Allais cites his major influences as Vilfredo Pareto and Léon Walras. The similarities he shares with Walras are not limited to his desire to describe the general equilibrium and find overarching economic patterns; he made, as did Walras, the mistake of writing in French instead of English. His Économie et Intérêt remained unpublished in English until the 1980s, four decades after it writing in French; his other works suffered similar fates. His original conception of the Golden Rate of Saving is mostly unknown and he is nearly exclusively associated with the Allais Paradox.

Still Allais remains as one of the most wide-ranging polymaths of the 20th century.
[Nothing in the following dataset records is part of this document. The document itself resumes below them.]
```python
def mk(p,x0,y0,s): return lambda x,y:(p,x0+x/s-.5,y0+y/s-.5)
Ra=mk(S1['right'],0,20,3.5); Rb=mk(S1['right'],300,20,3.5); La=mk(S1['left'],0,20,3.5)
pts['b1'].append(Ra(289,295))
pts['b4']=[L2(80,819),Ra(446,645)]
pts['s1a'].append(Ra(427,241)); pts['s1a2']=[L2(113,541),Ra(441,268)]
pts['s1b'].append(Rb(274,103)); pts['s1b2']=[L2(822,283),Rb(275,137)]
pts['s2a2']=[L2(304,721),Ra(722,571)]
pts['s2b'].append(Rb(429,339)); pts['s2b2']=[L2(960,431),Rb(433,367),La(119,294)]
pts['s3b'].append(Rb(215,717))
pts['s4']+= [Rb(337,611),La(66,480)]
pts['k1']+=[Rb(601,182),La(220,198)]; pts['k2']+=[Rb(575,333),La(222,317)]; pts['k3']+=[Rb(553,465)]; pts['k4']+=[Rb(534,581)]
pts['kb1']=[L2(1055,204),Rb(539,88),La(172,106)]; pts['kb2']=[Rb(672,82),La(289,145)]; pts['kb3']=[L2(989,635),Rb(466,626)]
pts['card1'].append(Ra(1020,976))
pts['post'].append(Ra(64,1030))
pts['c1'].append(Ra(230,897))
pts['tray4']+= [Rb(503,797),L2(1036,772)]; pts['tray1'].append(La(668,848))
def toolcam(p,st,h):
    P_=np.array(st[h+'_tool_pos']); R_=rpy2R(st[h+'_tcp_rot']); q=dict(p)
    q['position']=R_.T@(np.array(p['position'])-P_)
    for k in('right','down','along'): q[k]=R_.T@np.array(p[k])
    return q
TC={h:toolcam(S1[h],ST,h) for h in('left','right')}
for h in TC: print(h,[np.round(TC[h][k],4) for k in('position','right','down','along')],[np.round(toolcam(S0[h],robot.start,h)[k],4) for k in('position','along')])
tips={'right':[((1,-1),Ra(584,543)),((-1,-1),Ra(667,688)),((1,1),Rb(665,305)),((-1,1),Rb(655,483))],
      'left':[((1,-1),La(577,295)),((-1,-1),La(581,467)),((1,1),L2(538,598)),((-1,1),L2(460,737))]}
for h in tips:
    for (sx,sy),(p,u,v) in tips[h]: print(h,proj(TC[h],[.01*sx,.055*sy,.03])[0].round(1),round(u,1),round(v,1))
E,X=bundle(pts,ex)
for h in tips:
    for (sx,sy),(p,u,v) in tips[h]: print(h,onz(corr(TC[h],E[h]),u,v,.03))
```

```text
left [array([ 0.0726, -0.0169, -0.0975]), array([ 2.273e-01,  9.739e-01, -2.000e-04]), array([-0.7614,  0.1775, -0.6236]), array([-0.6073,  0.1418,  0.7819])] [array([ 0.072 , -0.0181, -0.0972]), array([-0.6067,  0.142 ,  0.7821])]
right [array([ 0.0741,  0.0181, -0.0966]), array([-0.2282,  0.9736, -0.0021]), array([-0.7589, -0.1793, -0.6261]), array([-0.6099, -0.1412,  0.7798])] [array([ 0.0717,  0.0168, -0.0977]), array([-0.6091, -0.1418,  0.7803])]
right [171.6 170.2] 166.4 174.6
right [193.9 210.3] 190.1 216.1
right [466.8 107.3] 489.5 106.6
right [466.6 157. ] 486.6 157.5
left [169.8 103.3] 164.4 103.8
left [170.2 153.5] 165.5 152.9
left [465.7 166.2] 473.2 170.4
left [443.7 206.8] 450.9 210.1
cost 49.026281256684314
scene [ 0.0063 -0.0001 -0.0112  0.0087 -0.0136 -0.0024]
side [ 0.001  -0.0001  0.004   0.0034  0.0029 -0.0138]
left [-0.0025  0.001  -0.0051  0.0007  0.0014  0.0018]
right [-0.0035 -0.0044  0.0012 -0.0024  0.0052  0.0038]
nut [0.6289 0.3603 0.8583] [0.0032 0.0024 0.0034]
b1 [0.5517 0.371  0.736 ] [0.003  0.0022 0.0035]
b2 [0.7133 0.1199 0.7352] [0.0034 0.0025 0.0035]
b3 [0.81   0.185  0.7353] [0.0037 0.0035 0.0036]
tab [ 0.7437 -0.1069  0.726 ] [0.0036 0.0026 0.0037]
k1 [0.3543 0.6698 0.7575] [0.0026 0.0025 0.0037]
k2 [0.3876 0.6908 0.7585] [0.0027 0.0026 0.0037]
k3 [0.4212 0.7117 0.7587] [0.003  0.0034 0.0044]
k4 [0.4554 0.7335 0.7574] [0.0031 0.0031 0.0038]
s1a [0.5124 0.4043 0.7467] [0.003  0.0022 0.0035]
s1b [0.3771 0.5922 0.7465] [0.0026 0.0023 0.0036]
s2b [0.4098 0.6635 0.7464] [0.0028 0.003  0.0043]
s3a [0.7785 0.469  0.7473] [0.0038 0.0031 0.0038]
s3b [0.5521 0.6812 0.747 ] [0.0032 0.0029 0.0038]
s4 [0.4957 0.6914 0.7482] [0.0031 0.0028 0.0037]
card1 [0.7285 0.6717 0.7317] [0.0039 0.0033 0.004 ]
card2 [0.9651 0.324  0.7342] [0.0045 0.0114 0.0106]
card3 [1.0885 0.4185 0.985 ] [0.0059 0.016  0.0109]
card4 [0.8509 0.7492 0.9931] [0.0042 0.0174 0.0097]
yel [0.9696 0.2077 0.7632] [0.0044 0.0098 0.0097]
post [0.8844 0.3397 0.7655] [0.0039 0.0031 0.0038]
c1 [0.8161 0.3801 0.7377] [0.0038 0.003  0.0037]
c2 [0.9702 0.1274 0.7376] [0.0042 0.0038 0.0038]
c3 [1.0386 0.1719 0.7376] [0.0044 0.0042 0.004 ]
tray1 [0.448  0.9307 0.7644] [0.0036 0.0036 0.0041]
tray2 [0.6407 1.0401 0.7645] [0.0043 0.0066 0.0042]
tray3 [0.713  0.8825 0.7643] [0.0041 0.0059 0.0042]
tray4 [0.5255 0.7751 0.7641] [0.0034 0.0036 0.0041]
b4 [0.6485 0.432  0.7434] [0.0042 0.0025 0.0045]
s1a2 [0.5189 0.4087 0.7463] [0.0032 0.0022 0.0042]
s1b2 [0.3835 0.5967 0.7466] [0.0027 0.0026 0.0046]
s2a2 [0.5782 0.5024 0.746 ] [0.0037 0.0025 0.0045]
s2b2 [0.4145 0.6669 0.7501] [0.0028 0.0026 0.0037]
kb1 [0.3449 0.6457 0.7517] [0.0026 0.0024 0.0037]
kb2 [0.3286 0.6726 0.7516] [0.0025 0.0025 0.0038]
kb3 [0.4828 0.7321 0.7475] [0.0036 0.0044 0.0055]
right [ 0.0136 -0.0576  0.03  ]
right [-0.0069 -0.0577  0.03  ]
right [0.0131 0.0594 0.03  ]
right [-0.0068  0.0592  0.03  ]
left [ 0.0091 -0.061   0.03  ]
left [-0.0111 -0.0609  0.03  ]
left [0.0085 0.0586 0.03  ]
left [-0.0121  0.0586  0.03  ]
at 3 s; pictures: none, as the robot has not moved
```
In October 2010, however, he died at the age of 99 after being retired from academia for nearly twenty years.

Selected Sources

Allais, Maurice. “An Outline of My Main Contributions to Economic Science.” 1988 Royal Academy of Sciences, Sweden.

Allais, Maurice. “Autobiography.” The Nobel Prizes Oct. 1998.

Allais, Maurice. 1948. Économie et Intérêt: Exposition Nouvelle des Problèmes Fondamentaux, Relatifs au Rôle Économique du Taux de l’Intérêt et de leurs Solutions. Paris: Librairie des Publications Officielles.

Allais, Maurice. La Libéralisation de Relations Économiques Internationales. Paris: Gauthier-Villars, 1972.

Bossone, Biagio. (2002). “Should Banks be “Narrowed?”” Public Policy Brief 69.

Friedman, Milton. 1959. A Program for Monetary Stability. The Millar Lectures Number Three. New York: Fordham University Press.

Kahneman, Daniel and Amos Tversky. (1979). “Prospect Theory: An Analysis of Decision under Risk.” Econometrica 47.2: 263-291.

Munier, Bertrand R. Markets, Risk and Money. Boston: Kluwer Academic Publishers, 1995.

Phelps, Edmund S. (1961). "The Golden Rule of Capital Accumulation". American Economic Review 51: 638–643.